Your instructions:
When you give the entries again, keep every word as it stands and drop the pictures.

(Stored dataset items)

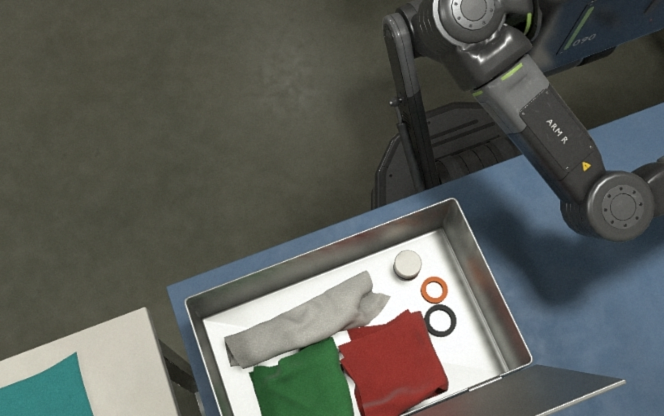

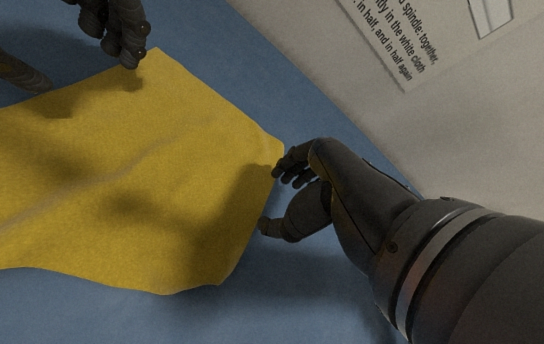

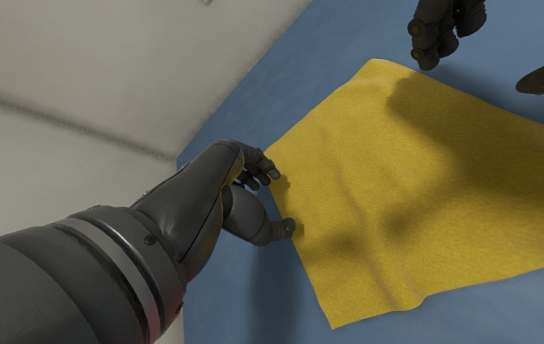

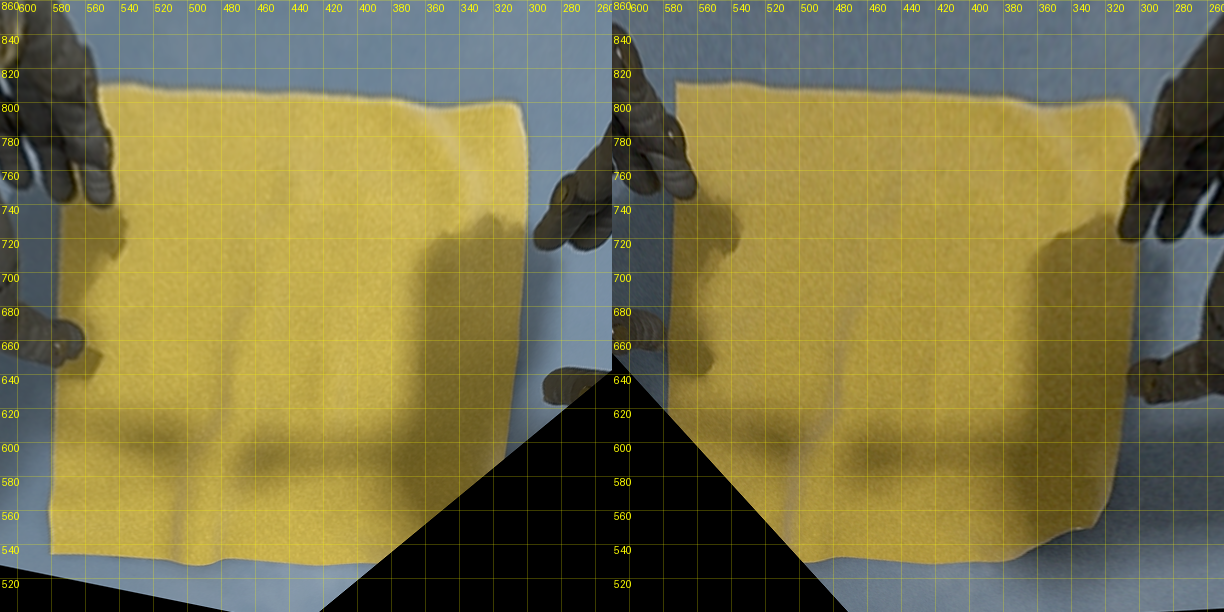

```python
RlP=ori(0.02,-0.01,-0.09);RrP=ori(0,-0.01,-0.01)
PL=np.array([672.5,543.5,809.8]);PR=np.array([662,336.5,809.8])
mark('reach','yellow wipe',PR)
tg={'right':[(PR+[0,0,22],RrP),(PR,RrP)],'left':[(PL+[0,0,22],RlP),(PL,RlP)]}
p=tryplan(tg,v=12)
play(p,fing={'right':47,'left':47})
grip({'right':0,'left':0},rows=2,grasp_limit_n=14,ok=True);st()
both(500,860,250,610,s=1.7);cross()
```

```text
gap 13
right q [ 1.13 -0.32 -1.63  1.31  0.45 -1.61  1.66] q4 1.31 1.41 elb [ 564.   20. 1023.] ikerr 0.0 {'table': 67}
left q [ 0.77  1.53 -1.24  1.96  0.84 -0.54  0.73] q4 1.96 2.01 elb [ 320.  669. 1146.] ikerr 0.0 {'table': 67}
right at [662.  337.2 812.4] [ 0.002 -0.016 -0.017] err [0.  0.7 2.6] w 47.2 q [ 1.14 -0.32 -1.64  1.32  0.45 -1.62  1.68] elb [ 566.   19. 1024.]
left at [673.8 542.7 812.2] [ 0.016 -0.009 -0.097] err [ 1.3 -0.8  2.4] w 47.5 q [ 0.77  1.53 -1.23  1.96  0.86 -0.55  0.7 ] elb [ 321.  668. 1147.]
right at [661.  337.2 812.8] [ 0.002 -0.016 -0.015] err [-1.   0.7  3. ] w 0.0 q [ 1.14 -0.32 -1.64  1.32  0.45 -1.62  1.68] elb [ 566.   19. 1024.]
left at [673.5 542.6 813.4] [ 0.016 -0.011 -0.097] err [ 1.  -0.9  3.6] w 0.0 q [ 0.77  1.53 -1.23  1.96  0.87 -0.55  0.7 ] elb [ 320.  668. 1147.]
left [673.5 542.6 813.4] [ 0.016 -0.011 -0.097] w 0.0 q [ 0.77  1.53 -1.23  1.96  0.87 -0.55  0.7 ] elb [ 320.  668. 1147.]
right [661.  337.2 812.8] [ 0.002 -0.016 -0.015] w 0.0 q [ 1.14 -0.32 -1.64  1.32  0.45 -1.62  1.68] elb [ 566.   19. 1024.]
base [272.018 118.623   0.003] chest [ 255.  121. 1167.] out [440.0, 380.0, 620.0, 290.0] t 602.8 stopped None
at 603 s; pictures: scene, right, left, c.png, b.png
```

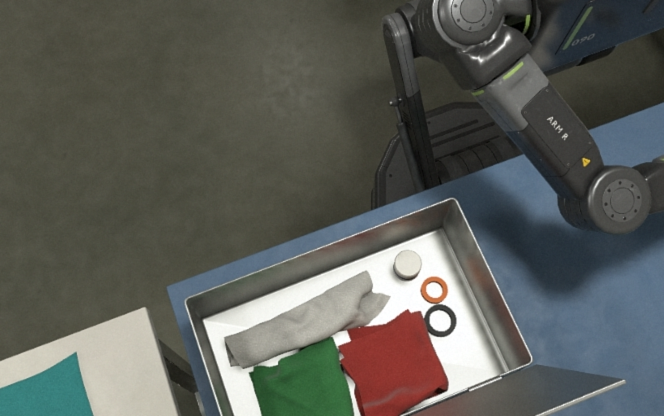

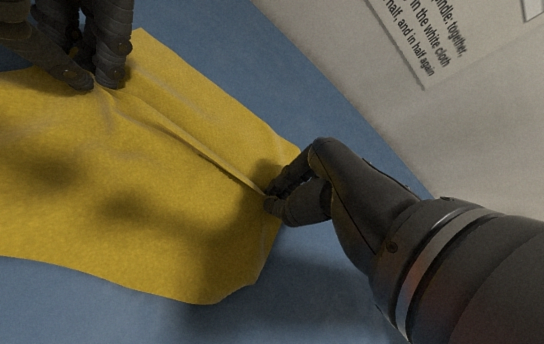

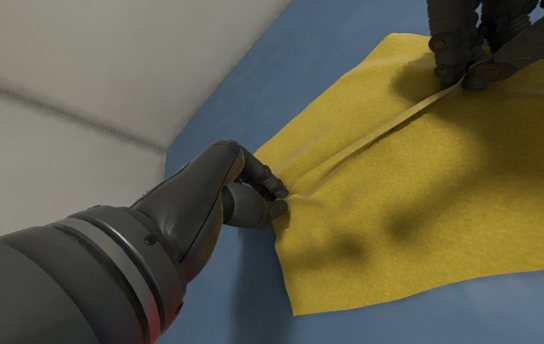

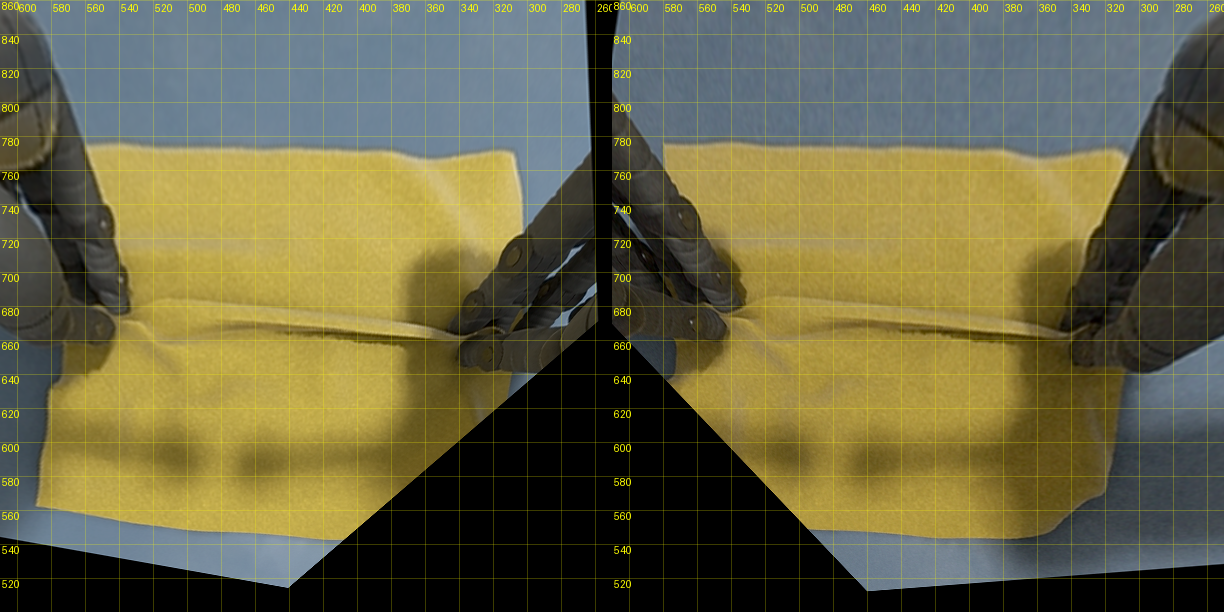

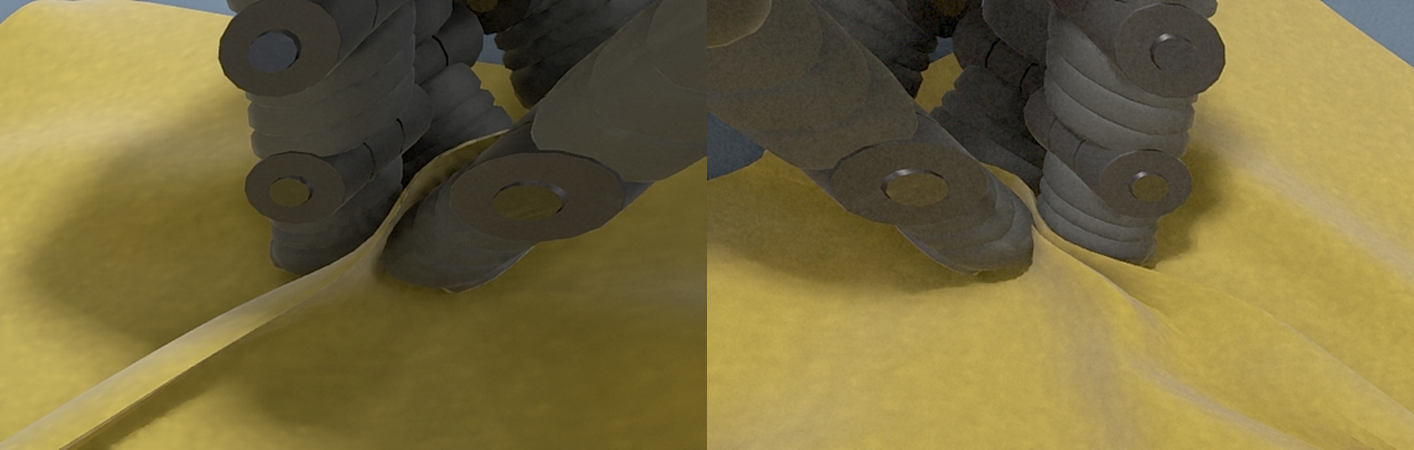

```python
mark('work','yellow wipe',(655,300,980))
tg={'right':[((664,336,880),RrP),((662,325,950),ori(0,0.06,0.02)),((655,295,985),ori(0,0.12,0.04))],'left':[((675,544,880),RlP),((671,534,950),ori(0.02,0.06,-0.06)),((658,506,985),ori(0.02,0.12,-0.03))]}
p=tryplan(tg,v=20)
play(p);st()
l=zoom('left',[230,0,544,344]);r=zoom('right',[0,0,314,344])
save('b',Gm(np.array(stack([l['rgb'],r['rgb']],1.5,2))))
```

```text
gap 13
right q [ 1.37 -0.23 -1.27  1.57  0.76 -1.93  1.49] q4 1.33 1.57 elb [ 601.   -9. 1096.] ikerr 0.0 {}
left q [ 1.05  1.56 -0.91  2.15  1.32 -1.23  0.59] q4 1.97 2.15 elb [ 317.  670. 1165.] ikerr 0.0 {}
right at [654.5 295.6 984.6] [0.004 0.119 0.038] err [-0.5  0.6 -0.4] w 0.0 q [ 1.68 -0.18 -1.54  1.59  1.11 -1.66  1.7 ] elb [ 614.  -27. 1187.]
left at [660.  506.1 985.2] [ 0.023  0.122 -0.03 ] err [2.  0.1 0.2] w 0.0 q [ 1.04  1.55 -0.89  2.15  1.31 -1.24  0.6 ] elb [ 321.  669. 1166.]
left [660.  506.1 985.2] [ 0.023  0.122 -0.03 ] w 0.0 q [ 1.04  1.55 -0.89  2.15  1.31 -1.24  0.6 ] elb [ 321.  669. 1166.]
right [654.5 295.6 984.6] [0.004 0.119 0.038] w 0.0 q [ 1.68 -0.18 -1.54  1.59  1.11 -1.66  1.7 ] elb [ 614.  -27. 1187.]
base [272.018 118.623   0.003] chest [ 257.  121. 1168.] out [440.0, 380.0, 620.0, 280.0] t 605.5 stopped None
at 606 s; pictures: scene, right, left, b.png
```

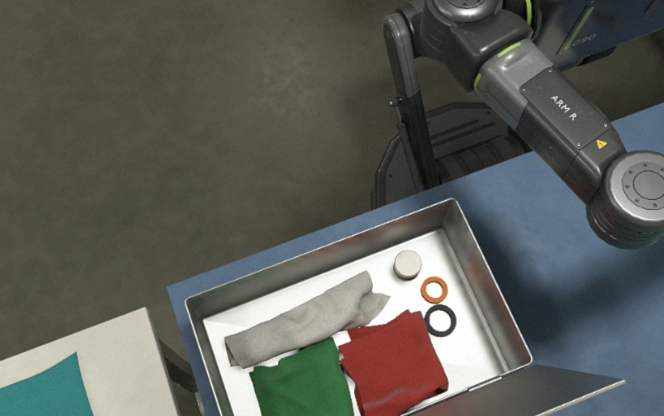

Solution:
```python
RlP=ori(0.02,-0.01,-0.09);RrP=ori(0,-0.01,-0.01)
PL=np.array([672.5,543.5,809.8]);PR=np.array([662,336.5,809.8])
mark('reach','yellow wipe',PR)
tg={'right':[(PR+[0,0,22],RrP),(PR,RrP)],'left':[(PL+[0,0,22],RlP),(PL,RlP)]}
p=tryplan(tg,v=12)
play(p,fing={'right':47,'left':47})
grip({'right':0,'left':0},rows=2,grasp_limit_n=14,ok=True);st()
both(500,860,250,610,s=1.7);cross()
```

```text
gap 13
right q [ 1.13 -0.32 -1.63  1.31  0.45 -1.61  1.66] q4 1.31 1.41 elb [ 564.   20. 1023.] ikerr 0.0 {'table': 67}
left q [ 0.77  1.53 -1.24  1.96  0.84 -0.54  0.73] q4 1.96 2.01 elb [ 320.  669. 1146.] ikerr 0.0 {'table': 67}
right at [662.  337.2 812.4] [ 0.002 -0.016 -0.017] err [0.  0.7 2.6] w 47.2 q [ 1.14 -0.32 -1.64  1.32  0.45 -1.62  1.68] elb [ 566.   19. 1024.]
left at [673.8 542.7 812.2] [ 0.016 -0.009 -0.097] err [ 1.3 -0.8  2.4] w 47.5 q [ 0.77  1.53 -1.23  1.96  0.86 -0.55  0.7 ] elb [ 321.  668. 1147.]
right at [661.  337.2 812.8] [ 0.002 -0.016 -0.015] err [-1.   0.7  3. ] w 0.0 q [ 1.14 -0.32 -1.64  1.32  0.45 -1.62  1.68] elb [ 566.   19. 1024.]
left at [673.5 542.6 813.4] [ 0.016 -0.011 -0.097] err [ 1.  -0.9  3.6] w 0.0 q [ 0.77  1.53 -1.23  1.96  0.87 -0.55  0.7 ] elb [ 320.  668. 1147.]
left [673.5 542.6 813.4] [ 0.016 -0.011 -0.097] w 0.0 q [ 0.77  1.53 -1.23  1.96  0.87 -0.55  0.7 ] elb [ 320.  668. 1147.]
right [661.  337.2 812.8] [ 0.002 -0.016 -0.015] w 0.0 q [ 1.14 -0.32 -1.64  1.32  0.45 -1.62  1.68] elb [ 566.   19. 1024.]
base [272.018 118.623   0.003] chest [ 255.  121. 1167.] out [440.0, 380.0, 620.0, 290.0] t 602.8 stopped None
at 603 s; pictures: scene, right, left, c.png, b.png
```






```python
mark('work','yellow wipe',(655,300,980))
tg={'right':[((664,336,880),RrP),((662,325,950),ori(0,0.06,0.02)),((655,295,985),ori(0,0.12,0.04))],'left':[((675,544,880),RlP),((671,534,950),ori(0.02,0.06,-0.06)),((658,506,985),ori(0.02,0.12,-0.03))]}
p=tryplan(tg,v=20)
play(p);st()
l=zoom('left',[230,0,544,344]);r=zoom('right',[0,0,314,344])
save('b',Gm(np.array(stack([l['rgb'],r['rgb']],1.5,2))))
```

```text
gap 13
right q [ 1.37 -0.23 -1.27  1.57  0.76 -1.93  1.49] q4 1.33 1.57 elb [ 601.   -9. 1096.] ikerr 0.0 {}
left q [ 1.05  1.56 -0.91  2.15  1.32 -1.23  0.59] q4 1.97 2.15 elb [ 317.  670. 1165.] ikerr 0.0 {}
right at [654.5 295.6 984.6] [0.004 0.119 0.038] err [-0.5  0.6 -0.4] w 0.0 q [ 1.68 -0.18 -1.54  1.59  1.11 -1.66  1.7 ] elb [ 614.  -27. 1187.]
left at [660.  506.1 985.2] [ 0.023  0.122 -0.03 ] err [2.  0.1 0.2] w 0.0 q [ 1.04  1.55 -0.89  2.15  1.31 -1.24  0.6 ] elb [ 321.  669. 1166.]
left [660.  506.1 985.2] [ 0.023  0.122 -0.03 ] w 0.0 q [ 1.04  1.55 -0.89  2.15  1.31 -1.24  0.6 ] elb [ 321.  669. 1166.]
right [654.5 295.6 984.6] [0.004 0.119 0.038] w 0.0 q [ 1.68 -0.18 -1.54  1.59  1.11 -1.66  1.7 ] elb [ 614.  -27. 1187.]
base [272.018 118.623   0.003] chest [ 257.  121. 1168.] out [440.0, 380.0, 620.0, 280.0] t 605.5 stopped None
at 606 s; pictures: scene, right, left, b.png
```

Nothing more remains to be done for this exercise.